Plunder
"Actually, we have a theory about your EDS."
The card flicks down onto the table as he says it, and I look up at him, then over to his friends, whom I've just met yesterday but who have received my whole-hearted approval. I was hesitant to meet them, at first. I worried that medical students would see me as lesser - an elementary education major who "plays with kids all day," but I'm happy to have been proven wrong. This declaration, though, throws me for a loop.
"What do you mean by that?" My fingers are running over the jagged plastic of the game piece. Cannons. Ships with guns designed to take down the enemy. "Can you pass me a mast for this ship?"
With no hesitation, Victoria delivers a perfect quip - "You want *more* of those defective Mast Cells?!?"
Laughter around the table. I have to laugh too. It's funny, really. I stick the plastic insert of the mast onto the ship. Mine is army green. Ready to fight or hide, except that instead of existing in the jungle that the shade was designated for, this ship is on a cardboard ocean with nowhere to go and no way to escape notice. I'm trying to focus on what Liam said, though. There's meaning behind it that I can't quite parce out yet.
"So - yeah, wait, what's that mean, what's the theory?"
He exchanges glances with Anu, his housemate. Perhaps it's a silent conversation, a debate on what to say, if anything at all - but it's too late to take it back. He's already started. "Well... we actually have a theory that you don't just have the hypermobile subtype. We think you might have vascular. Or maybe both."
I can't process the possibilities of what this means, so all I say is, "What? Why?"
Blessedly, Victoria and Anu are both silent. Maybe they see that I am not quite understanding yet. More likely, they recognize that it needs to come from him. "Because of the type of pain you have. The way you describe it as someone reaching in and tearing at your veins. And, well, some of the other symptoms too."
I cannot think. I laugh, instead, because the only connection my brain can make is a feeling from way back when I first got diagnosed: the sense of relief I felt when I discovered that my subtype was the least likely to result in major medical emergency. My experience of that relief is pulled to the surface again, but this time it feels as though it's under a microscope. Under questioning. Ready to crack.
"Don't tell me that," I joke. It's light, and I'm laughing, but my eyes are probably begging.
I'm making eye contact as I deliver it. I never look at Liam's eyes, anymore, but they're just how I remember them. Curious, attentive, and a little too excited about figuring out the puzzle of me.
I could try to shake it off, and I would, except for the fact that it's coming from the smartest person I've ever met. You know, the man for whom medical school is the place where he's finally thriving. And, as I look at Victoria, I can see that this isn't just him being cautious or over-zealous. Maybe she can see the fear behind my smile.
This should scare me even more, when the graduate of Johns Hopkins who is already published in Nature (and who Liam tells me is the smartest person that *he* has ever met,) backs it up. "Have you ever had genetic testing?"
I'm looking at my resource cards, now. Two gold. Three iron. One wood. No rum, though. Not quite enough to do what I want. Where's the rum when you need it?
"No."
Anu is speaking now. His tone is more gentle, less matter of fact, a contradiction to my first impression of him as towering far above me. "It's worth getting it done, I don't know if they can order it for you in a different state though. Is Virginia reciprocal?" That last part is directed towards Victoria, who has been knitting at speed between her turns of the game.

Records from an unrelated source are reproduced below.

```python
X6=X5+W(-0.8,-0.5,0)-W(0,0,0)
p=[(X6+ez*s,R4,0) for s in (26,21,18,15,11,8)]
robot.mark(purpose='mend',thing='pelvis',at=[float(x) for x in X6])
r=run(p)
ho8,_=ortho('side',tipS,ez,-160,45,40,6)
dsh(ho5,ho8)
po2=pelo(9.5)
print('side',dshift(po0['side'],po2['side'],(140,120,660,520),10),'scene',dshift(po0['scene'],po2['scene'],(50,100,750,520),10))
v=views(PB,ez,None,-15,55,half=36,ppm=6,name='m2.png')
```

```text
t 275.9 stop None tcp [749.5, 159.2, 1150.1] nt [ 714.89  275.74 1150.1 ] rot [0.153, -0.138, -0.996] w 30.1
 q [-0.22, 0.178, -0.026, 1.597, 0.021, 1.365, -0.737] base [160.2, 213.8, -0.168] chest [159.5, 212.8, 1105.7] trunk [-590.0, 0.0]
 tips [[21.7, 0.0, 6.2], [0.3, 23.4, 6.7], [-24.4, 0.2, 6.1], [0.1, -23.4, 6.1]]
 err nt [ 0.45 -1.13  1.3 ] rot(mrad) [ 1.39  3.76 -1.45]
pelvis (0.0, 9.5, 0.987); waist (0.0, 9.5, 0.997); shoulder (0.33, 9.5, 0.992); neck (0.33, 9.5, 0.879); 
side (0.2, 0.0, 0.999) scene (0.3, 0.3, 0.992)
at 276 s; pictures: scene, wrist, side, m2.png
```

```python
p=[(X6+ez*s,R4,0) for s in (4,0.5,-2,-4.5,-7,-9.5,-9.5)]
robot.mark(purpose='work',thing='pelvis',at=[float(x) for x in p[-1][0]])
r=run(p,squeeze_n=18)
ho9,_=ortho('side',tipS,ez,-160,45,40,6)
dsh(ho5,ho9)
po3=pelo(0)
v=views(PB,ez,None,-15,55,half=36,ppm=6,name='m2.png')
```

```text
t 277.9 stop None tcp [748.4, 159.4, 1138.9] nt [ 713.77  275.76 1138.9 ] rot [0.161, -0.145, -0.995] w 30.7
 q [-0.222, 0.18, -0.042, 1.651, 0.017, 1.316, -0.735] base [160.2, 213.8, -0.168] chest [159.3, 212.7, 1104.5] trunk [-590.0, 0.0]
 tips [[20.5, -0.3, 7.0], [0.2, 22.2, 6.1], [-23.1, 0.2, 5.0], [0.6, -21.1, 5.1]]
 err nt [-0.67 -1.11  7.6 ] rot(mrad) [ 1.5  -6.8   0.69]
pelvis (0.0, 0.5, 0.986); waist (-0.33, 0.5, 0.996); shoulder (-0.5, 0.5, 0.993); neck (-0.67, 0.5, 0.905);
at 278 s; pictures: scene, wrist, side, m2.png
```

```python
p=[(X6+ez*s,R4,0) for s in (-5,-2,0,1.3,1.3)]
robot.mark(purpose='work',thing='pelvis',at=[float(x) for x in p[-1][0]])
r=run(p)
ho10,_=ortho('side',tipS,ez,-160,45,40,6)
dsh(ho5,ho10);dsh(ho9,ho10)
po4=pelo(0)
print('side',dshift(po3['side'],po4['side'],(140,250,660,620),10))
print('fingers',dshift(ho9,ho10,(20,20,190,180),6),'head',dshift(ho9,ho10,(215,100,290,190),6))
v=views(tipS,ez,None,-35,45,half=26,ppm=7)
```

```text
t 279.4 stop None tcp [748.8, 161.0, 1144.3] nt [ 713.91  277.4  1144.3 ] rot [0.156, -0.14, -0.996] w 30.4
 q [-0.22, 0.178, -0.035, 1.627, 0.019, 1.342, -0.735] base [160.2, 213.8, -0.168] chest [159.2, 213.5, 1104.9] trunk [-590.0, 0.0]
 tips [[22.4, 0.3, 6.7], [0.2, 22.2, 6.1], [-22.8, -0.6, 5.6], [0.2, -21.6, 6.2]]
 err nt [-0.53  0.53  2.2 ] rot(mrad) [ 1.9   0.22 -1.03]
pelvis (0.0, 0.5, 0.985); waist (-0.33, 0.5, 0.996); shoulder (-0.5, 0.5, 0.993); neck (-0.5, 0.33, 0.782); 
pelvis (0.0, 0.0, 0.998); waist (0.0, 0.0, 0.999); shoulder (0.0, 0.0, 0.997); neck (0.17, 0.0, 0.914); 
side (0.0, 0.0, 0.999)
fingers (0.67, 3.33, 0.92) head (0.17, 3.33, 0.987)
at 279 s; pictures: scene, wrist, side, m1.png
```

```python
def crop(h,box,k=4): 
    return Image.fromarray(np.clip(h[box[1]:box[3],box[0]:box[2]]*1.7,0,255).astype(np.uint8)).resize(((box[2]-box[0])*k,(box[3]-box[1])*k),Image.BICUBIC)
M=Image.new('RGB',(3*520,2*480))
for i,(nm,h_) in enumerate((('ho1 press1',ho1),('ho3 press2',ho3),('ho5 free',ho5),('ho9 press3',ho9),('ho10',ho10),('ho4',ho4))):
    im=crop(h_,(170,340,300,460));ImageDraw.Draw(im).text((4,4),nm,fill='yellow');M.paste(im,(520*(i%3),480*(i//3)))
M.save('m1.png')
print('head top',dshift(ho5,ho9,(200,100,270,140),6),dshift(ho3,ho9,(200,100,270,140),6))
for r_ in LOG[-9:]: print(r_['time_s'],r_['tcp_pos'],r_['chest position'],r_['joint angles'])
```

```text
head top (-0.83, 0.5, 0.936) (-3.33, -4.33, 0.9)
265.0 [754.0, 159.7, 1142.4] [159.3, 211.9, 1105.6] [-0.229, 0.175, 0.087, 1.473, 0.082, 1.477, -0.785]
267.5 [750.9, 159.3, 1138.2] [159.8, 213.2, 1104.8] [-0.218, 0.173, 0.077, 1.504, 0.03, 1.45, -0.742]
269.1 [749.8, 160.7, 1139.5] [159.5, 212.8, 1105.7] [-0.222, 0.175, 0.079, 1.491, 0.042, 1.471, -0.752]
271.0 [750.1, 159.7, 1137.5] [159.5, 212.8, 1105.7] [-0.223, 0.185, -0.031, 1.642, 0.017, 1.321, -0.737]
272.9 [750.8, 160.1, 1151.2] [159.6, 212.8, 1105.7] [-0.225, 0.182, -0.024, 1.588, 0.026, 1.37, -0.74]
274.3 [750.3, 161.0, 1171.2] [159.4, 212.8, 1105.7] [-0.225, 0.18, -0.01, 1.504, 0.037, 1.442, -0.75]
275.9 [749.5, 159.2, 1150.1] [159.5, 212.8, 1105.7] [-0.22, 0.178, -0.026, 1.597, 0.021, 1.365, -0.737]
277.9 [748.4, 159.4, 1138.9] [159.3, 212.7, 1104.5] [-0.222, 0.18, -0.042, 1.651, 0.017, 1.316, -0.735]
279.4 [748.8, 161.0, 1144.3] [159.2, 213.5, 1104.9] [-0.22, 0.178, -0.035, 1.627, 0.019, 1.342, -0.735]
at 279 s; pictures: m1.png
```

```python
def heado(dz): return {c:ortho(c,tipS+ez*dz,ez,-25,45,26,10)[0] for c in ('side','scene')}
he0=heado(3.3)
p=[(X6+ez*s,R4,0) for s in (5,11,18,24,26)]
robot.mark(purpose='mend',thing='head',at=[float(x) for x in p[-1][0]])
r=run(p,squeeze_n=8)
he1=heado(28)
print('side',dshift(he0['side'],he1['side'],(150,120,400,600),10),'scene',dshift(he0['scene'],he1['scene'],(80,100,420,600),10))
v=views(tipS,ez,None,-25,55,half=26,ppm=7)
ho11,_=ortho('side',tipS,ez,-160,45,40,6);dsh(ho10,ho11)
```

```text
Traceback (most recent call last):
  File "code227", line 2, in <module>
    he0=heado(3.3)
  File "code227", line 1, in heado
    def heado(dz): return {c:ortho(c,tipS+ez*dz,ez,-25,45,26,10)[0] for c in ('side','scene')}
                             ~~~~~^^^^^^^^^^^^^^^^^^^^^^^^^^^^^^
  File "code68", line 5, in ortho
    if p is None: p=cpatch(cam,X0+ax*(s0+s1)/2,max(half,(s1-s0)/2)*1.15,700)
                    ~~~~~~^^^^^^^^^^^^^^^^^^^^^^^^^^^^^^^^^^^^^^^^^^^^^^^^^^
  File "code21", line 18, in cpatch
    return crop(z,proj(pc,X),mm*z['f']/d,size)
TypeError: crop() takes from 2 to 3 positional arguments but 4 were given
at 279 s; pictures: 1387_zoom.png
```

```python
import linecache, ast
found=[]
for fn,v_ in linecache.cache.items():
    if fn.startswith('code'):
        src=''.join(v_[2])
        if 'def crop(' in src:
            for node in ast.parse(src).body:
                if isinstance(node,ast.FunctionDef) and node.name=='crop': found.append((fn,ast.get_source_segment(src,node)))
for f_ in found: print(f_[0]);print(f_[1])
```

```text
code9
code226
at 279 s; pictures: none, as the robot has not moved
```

The three of them are saying now that the professors they've spoken with agree, and they're throwing out possibilities for treatment and assessment. And I know they've discussed my case with Doctors I do not know before. I know that and I'm fine with it, and have been grateful for it on several occasions. But right now, my certainty that everything will be okay is undermined, despite my easy assurances to the group of students I spoke to earlier of my acceptance about my disability.
Names are tossed back and forth that mean nothing to me, but someone, I think Anu, says finally,
"I wish you lived nearby. So many of our professors would treat you for free."
Liam is nodding, Victoria's knitting needles are clicking, Anu is examining the board. And I am still not quite sure what they're saying. All I can think is that it's a funny joke, for sure. Liam's words are still swirling around in my brain. So I laugh again, this time less convincingly. "You can't tell me that. That's the one where people die."
I finally realize that I do, in fact, have a move. I slap down the three iron and trade them in, courtesy of my ship's being docked at a port, in turn playing the cards I need to buy myself another life.
Wisely, the three of them let it be and move on.